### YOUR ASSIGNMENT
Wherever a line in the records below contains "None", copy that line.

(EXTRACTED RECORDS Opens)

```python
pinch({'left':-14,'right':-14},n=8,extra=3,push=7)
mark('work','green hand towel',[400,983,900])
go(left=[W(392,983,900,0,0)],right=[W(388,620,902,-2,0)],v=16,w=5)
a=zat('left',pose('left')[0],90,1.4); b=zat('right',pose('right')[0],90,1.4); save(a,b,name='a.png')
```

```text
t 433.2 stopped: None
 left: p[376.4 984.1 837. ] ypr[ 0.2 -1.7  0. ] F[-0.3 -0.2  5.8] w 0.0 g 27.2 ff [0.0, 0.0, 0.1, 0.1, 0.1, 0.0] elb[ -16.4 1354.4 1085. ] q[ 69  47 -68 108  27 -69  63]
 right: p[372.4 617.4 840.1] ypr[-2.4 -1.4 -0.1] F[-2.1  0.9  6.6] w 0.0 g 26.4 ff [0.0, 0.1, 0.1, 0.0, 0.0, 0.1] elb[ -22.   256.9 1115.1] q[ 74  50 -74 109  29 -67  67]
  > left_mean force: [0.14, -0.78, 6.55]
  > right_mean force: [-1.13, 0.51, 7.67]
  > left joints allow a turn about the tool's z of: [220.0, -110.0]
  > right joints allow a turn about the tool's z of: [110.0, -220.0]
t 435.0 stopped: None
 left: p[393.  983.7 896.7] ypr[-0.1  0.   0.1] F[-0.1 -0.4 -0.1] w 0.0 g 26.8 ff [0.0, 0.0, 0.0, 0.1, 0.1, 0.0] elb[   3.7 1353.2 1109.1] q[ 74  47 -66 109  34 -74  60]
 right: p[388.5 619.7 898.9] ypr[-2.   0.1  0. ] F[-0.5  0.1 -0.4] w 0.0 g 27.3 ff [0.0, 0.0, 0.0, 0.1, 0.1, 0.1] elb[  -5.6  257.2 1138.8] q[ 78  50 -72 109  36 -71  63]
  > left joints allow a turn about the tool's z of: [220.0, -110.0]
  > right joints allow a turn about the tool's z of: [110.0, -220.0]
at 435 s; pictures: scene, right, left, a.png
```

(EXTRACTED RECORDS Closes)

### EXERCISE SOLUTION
t 433.2 stopped: None
t 435.0 stopped: None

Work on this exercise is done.